Numerical simulation of the combustion of hydrogen–air mixture in micro-scaled chambers Part II: CFD analysis for a micro-combustor

Understanding of the flow dynamics, chemical kinetics and heat transfer mechanism within micro-combustors is essential for the development of combustion-based power MEMS devices. In Part I, CFD based numerical simulation has been proven to be an effective approach to analyse the performance of the micro-combustor under various conditions. In this paper, numerical simulations are performed to analyse the combustion behaviour in a three-dimensional micro-combustor based on the prototype used in the MIT micro-gas turbine engine. The CFD model of the micro-combustor includes fuel/air flow path, combustion chamber as well as solid walls used to construct the combustor. The simulation analysis includes not only the detailed chemical reactions occurred in the combustion chamber, but also the fluid flow dynamics, heat transfer within the combustor and heat loss to the ambient.

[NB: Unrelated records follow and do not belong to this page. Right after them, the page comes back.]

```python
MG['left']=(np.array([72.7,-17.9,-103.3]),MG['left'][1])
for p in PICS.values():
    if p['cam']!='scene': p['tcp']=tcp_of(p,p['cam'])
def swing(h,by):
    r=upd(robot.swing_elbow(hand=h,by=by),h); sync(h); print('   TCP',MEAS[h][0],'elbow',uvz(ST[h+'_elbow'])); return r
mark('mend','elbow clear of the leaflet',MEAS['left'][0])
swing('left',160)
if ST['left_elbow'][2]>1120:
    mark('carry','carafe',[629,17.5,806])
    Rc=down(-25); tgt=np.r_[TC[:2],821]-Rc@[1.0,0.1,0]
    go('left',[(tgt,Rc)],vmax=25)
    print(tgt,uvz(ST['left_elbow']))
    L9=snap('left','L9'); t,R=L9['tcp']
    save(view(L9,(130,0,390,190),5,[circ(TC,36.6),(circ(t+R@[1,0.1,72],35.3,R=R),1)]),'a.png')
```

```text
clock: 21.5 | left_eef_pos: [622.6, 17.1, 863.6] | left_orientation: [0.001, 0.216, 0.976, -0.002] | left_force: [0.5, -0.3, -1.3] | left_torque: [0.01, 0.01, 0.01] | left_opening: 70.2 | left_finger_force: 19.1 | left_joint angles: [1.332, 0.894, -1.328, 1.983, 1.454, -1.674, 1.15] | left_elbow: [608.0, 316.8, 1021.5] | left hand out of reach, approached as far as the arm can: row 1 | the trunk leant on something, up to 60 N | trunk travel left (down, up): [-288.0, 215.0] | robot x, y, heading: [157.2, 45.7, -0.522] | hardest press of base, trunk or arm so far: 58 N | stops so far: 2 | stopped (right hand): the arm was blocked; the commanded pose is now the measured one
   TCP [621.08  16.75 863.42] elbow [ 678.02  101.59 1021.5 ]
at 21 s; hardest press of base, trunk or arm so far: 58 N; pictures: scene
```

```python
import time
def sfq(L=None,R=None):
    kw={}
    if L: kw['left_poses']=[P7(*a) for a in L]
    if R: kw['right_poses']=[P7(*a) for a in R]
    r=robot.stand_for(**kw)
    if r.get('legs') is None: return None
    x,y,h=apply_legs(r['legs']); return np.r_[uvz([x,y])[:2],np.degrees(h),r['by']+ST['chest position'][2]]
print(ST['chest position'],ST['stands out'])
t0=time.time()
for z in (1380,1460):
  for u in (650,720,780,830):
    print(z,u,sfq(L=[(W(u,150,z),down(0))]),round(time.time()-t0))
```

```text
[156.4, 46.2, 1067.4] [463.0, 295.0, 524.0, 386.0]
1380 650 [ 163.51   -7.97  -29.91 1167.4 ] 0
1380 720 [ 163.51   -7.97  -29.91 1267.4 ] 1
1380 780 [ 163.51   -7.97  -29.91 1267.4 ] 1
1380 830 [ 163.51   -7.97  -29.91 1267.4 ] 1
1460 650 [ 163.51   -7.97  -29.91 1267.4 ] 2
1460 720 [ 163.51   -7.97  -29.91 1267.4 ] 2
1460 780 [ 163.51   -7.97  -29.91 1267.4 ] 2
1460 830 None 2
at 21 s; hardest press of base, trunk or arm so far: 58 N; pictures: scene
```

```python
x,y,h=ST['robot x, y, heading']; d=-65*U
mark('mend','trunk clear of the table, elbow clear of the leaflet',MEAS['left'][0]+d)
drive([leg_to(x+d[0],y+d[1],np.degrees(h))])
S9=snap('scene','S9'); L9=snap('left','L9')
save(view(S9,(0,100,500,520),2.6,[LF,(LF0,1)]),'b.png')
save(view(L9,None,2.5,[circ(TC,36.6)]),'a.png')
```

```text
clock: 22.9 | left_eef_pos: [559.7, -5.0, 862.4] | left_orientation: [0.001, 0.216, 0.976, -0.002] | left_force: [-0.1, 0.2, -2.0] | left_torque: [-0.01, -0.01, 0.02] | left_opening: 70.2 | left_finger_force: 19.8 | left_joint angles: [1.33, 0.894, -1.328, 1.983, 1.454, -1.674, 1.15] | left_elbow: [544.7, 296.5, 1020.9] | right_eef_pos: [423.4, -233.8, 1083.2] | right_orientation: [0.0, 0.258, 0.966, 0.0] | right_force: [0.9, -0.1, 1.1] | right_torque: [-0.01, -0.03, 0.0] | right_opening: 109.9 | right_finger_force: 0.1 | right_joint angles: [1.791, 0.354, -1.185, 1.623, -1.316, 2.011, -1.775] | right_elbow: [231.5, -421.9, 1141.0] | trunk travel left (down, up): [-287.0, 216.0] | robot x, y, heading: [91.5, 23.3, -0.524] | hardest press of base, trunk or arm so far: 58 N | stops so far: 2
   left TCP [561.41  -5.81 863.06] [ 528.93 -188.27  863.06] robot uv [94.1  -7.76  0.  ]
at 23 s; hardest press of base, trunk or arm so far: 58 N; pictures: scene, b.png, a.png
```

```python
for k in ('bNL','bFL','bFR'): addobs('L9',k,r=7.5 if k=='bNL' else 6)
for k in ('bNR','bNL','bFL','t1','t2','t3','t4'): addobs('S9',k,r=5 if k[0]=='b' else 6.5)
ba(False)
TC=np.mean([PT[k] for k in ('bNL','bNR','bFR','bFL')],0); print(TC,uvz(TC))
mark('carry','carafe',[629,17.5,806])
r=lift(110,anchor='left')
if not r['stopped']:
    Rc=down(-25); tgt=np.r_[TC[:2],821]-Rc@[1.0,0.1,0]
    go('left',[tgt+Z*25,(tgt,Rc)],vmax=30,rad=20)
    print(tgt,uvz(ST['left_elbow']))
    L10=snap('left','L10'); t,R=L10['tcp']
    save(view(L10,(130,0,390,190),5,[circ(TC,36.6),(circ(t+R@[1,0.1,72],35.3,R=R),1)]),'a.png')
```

The performance of the combustor is evaluated under various fuel/air ratio, flow rate and heat loss conditions. Through such systematic numerical analysis, a proper operation space for the micro-combustor is suggested, which may be used as the guideline for micro-combustor design. In addition, the results reported in this paper illustrate that the numerical simulation can be one of the most powerful and beneficial tools for the micro-combustor design, optimisation and performance analysis.